Клим знал, что это такое: в свое время приходилось участвовать в драках с итальянскими эмигрантами из La Boca, района Буэнос-Айреса, населенного нищей шпаной. Сильный прямой удар в живот приводил к разрыву внутренних органов, нестерпимым болям и… к кладбищу.
На корабле ни доктора, ни аптечки. Китайца, отравившегося какой-то дрянью, лечили соболезнованиями. Собственные познания в медицине: больное горло надо полоскать содой, ссадины мазать йодом. Полная беспомощность… Ох, черт, черт…
Клим сходил к Пухову, рассказал ему все. Тот ругнулся, досадуя, что на него вешают чужие заботы.
— Приедем в Казань, отправишь ее в больницу, — буркнул он и тут же рассердился: — Ну что ты смотришь на меня зверем? Хочешь высадить ее в какой-нибудь сельской дыре? Там нет лекарств, понимаешь? И врачей нет, потому что был объявлен приказ о всеобщей мобилизации медицинских работников.
Клим вернулся в каюту, сел рядом с Ниной:
— Потерпишь немного? Завтра я найду тебе доктора.
Она закрыла глаза:
— Расскажи мне что-нибудь, как раньше… Помнишь? Про Китай.
Клим передохнул:
— Китай — это очень загадочная страна. Там женщины носят штаны, а мужчины — косы…
Сколько раз он представлял встречу с Ниной, жил этими мечтами: как она обрадуется ему, как опять все будет хорошо, пусть на грани, пусть в постоянном страхе… А Нина ничего не сказала, даже не дала понять, что соскучилась…
«О господи, что я несу?!»
Сознание отказывалось принимать, что, вполне вероятно, это конец: женщины, которую Клим так любил, уже нет и никогда не будет — ее убил чекистский мерзавец. Ее физическая оболочка еще поживет несколько дней, а потом умрет у Клима на руках.
Ночью Нине стало легче, она даже уснула. Клим держал ее за пальцы и представлял, что его жизненные силы как-нибудь, по каким-нибудь тайным каналам переходят к ней.

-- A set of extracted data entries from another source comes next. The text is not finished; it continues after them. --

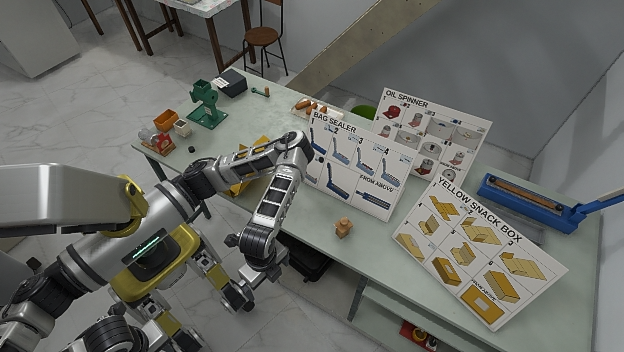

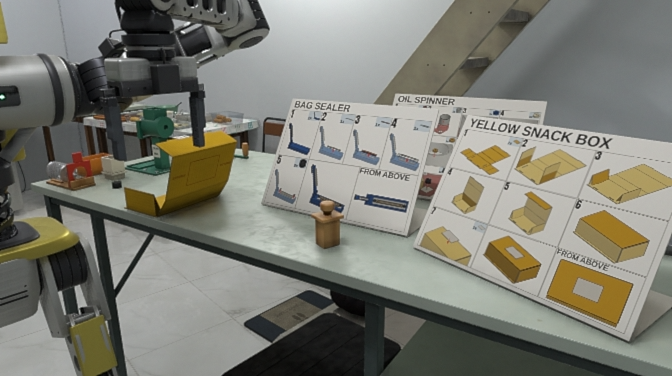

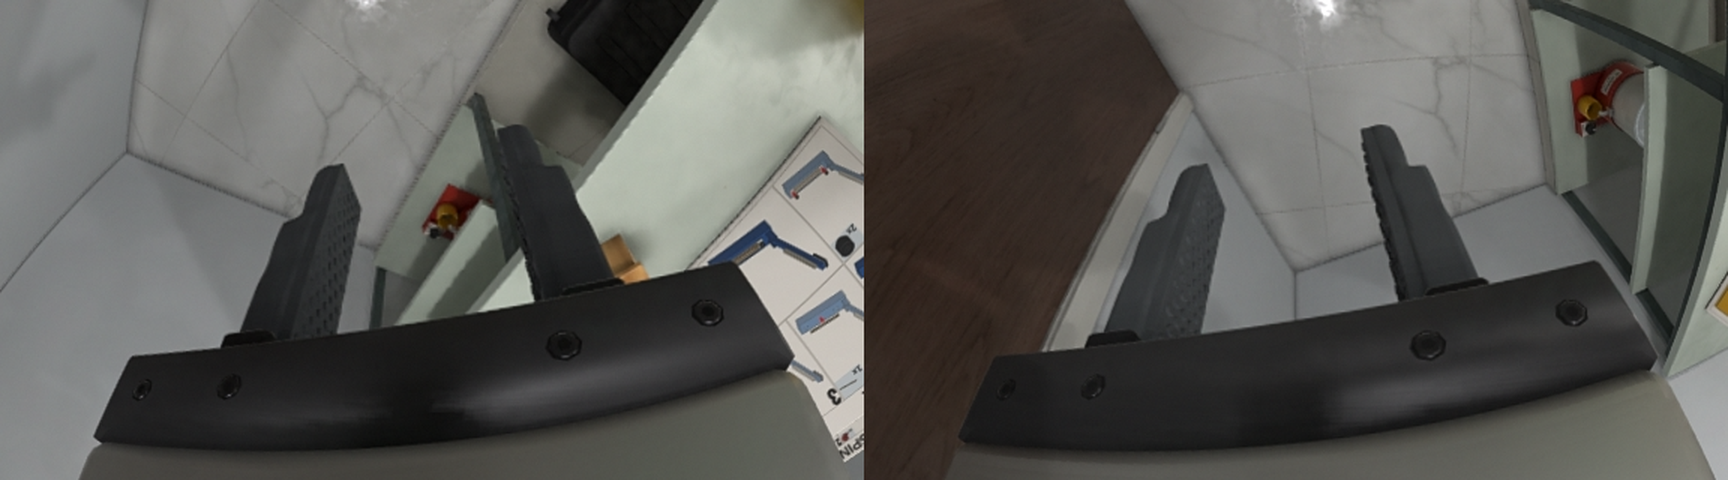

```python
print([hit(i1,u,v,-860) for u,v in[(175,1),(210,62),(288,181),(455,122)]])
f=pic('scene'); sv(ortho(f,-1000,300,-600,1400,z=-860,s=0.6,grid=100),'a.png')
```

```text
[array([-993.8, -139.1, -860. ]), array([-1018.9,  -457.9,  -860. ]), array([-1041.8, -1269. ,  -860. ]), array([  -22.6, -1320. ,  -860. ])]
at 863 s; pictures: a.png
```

Смотрел в душную темноту за иллюминатором, слушал гул двигателя: «Быстрее… Быстрее…»
К Казани подошли на рассвете. «Нахимовец» встал на якорь посреди реки, а на берег отправили катер — узнать дальнейшие распоряжения командования.

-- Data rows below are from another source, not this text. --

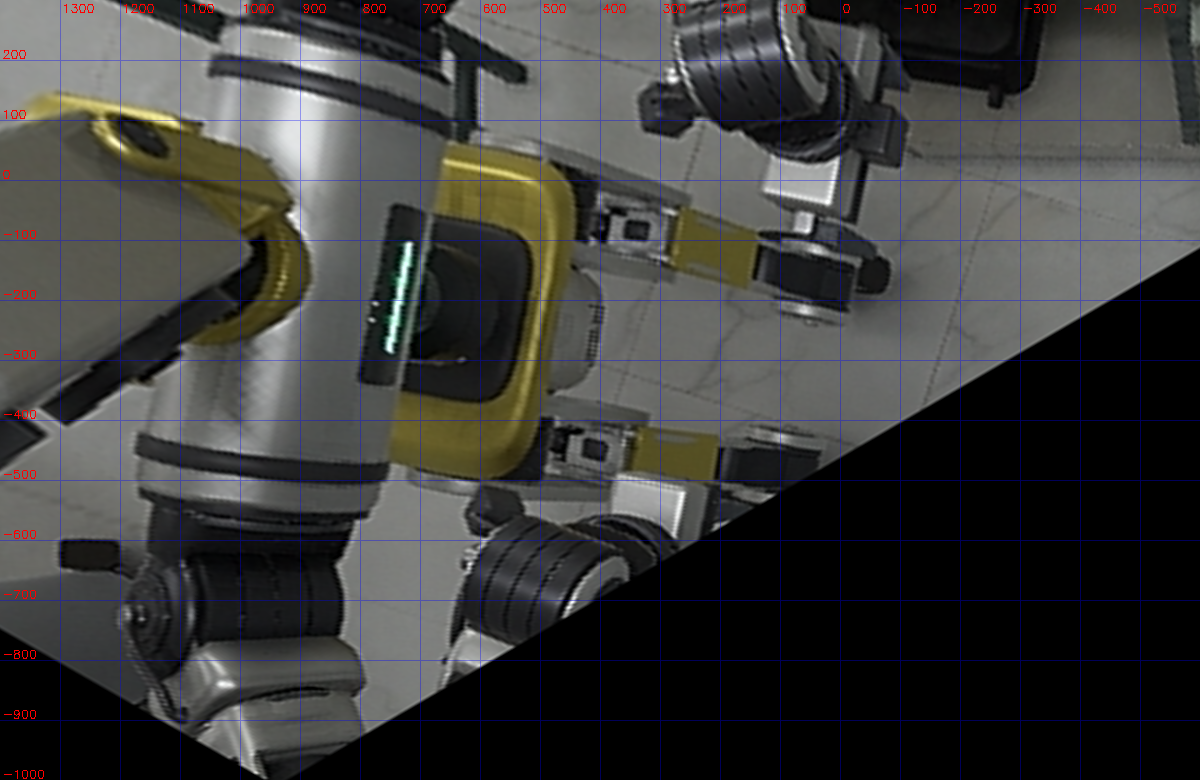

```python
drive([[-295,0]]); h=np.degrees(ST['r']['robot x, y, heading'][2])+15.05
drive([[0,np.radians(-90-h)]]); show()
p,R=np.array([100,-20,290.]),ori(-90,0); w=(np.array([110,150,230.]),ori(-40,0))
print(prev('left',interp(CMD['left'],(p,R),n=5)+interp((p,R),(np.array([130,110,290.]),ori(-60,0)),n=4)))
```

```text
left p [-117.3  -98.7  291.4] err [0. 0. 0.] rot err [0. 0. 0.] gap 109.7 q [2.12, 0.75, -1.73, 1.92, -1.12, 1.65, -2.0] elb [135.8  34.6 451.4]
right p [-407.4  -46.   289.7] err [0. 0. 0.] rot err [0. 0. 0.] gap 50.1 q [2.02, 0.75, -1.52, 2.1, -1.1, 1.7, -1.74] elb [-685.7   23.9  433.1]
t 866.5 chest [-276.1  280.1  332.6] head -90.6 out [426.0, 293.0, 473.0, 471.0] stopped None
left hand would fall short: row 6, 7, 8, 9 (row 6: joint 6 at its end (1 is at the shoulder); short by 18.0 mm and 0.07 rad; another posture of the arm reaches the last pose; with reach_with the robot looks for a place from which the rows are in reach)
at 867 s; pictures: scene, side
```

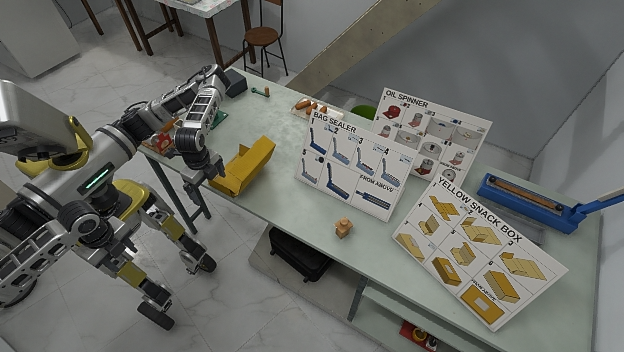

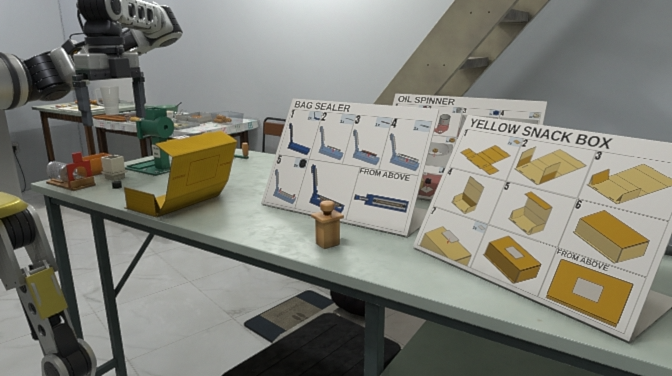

Клим вышел на палубу; на пристани кто-то бегал с фонарями и факелами, лаяли собаки. С юга доносился далекий гул, будто там шла сильная гроза.
— Это артиллерия-матушка, — сказал один из матросов. — Что, не слыхал раньше?
Берег — унылая равнина, изрезанная светлыми колеями дорог. Отсюда до города еще несколько верст.
Судовой масленщик, много раз бывавший в Казани, объяснил Климу, как найти Шамовскую больницу, лучшую в городе.
— Сейчас высадимся на берег, наймешь извозчика и через час будешь на месте.
Сумрачные облака озарились огненной вспышкой, и со стороны города долетели мощные взрывы: один, другой, третий… Над далекими крышами потянулся черный дым.
— Что там случилось? — спросил Клим, когда ездивший на берег Пухов вернулся на корабль.
Леша судорожно сглотнул:
— Наши вагоны со снарядами взрывают… Белочехи на подступах к Казани, а у нас всего три тысячи солдат. Живо собирай китайцев!
— Куда?
— Собирай, тебе сказано! Едешь со мной.
— Леша, я…
Пухов выкатил бешеные глаза:
— Только вякни что-нибудь про свою бабу — пристрелю!
Клим вбежал в каюту. Нина приподняла голову.
— Слушай меня, — торопливо зашептал он. — Вот деньги, вот адрес больницы. Сейчас китайцев будут переправлять на берег. Пухов, холера, не отпускает меня — требует, чтобы я переводил… Как только они высадятся, заплати матросам, чтобы они доставили тебя на пристань. Там, говорят, всегда дежурят извозчики; скажи, что тебе надо в Шамовскую больницу.
Нина в испуге посмотрела на него:
— А ты?
Клим обнял ее, поцеловал:
— Постарайся добраться до больницы: потрать все до копейки, если требуется, но пусть тебя примет врач. Я найду тебя там. Справишься?